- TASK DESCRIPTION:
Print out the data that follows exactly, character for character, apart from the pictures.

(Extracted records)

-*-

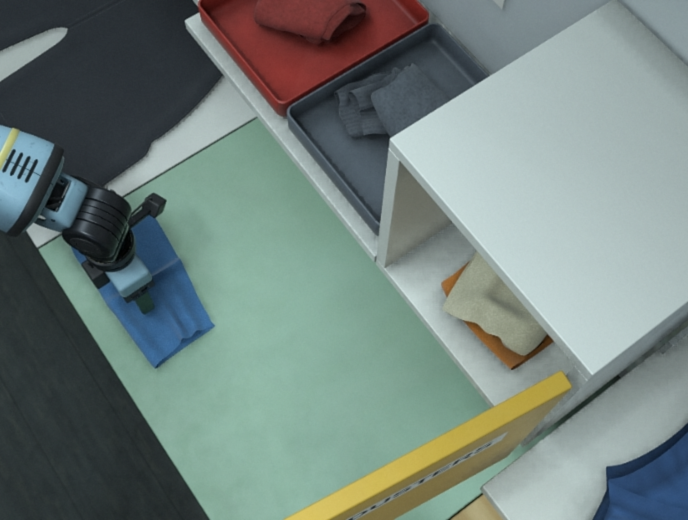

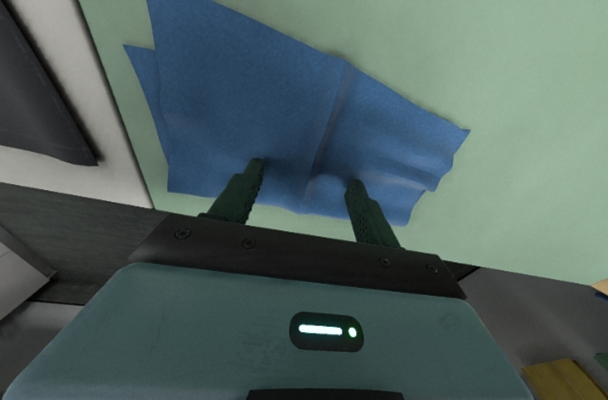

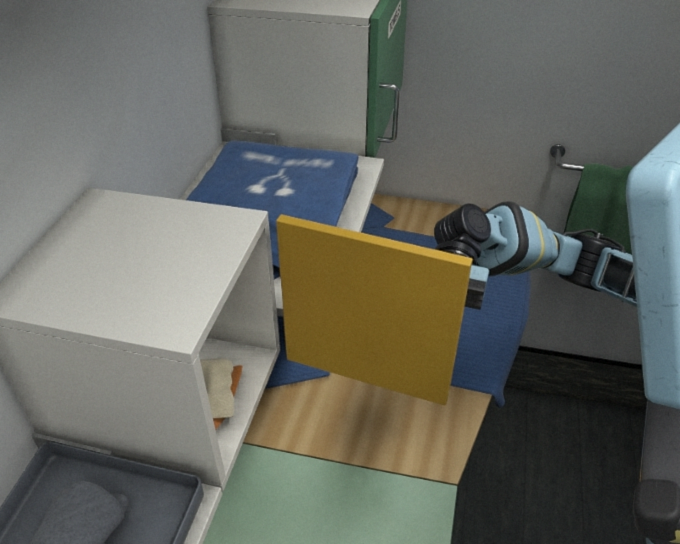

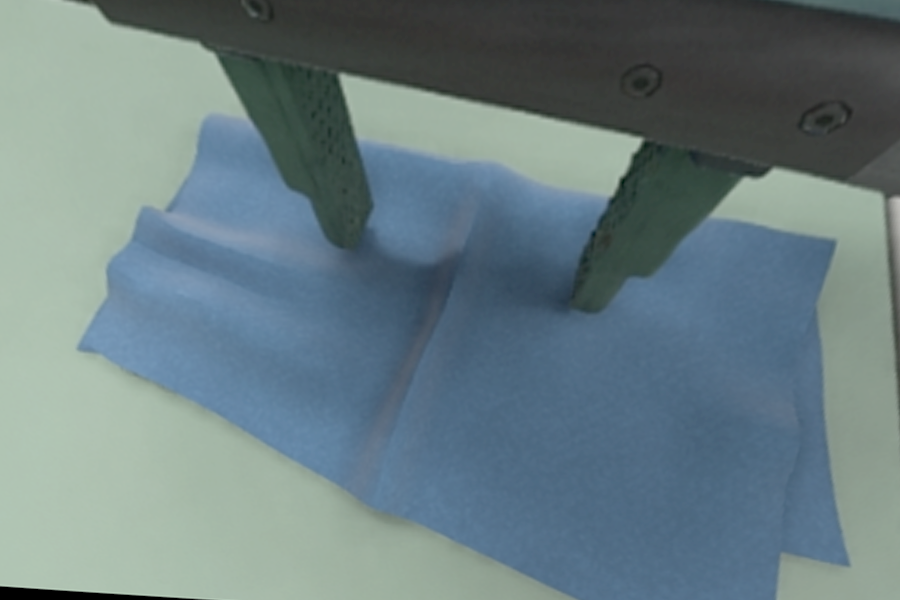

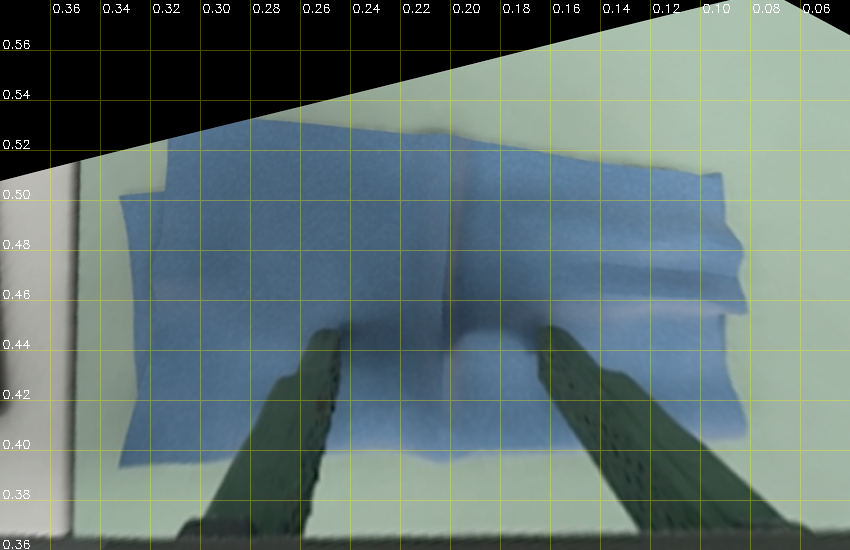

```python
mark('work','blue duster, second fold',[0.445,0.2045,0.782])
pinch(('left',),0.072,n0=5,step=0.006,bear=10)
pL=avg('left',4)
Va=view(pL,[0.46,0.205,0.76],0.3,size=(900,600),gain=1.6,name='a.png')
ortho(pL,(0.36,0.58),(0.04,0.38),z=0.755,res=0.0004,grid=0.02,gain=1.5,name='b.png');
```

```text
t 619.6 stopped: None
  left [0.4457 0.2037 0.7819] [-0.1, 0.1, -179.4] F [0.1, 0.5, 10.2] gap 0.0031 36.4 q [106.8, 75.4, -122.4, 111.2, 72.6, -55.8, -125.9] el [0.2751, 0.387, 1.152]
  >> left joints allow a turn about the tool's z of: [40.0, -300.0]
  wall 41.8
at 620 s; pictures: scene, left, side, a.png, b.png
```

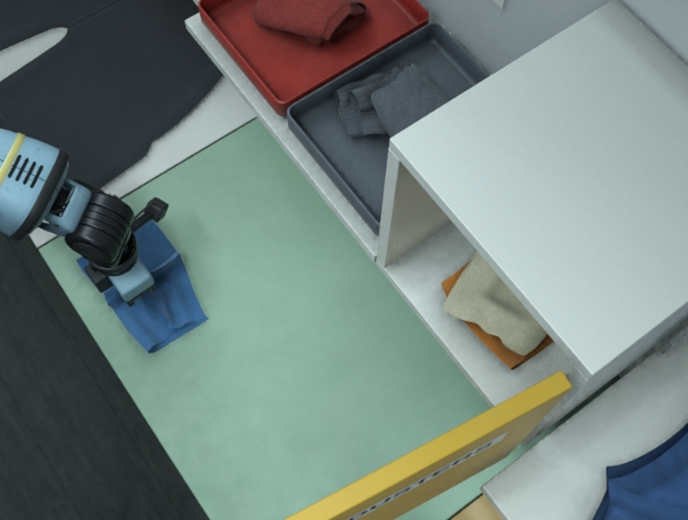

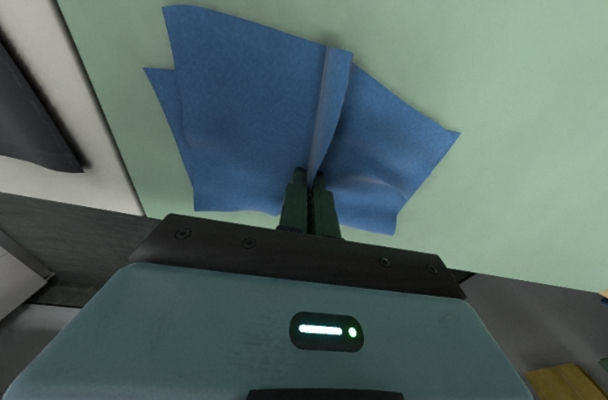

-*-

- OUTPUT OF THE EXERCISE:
```python
mark('work','blue duster, second fold',[0.445,0.2045,0.782])
pinch(('left',),0.072,n0=5,step=0.006,bear=10)
pL=avg('left',4)
Va=view(pL,[0.46,0.205,0.76],0.3,size=(900,600),gain=1.6,name='a.png')
ortho(pL,(0.36,0.58),(0.04,0.38),z=0.755,res=0.0004,grid=0.02,gain=1.5,name='b.png');
```

```text
t 619.6 stopped: None
  left [0.4457 0.2037 0.7819] [-0.1, 0.1, -179.4] F [0.1, 0.5, 10.2] gap 0.0031 36.4 q [106.8, 75.4, -122.4, 111.2, 72.6, -55.8, -125.9] el [0.2751, 0.387, 1.152]
  >> left joints allow a turn about the tool's z of: [40.0, -300.0]
  wall 41.8
at 620 s; pictures: scene, left, side, a.png, b.png
```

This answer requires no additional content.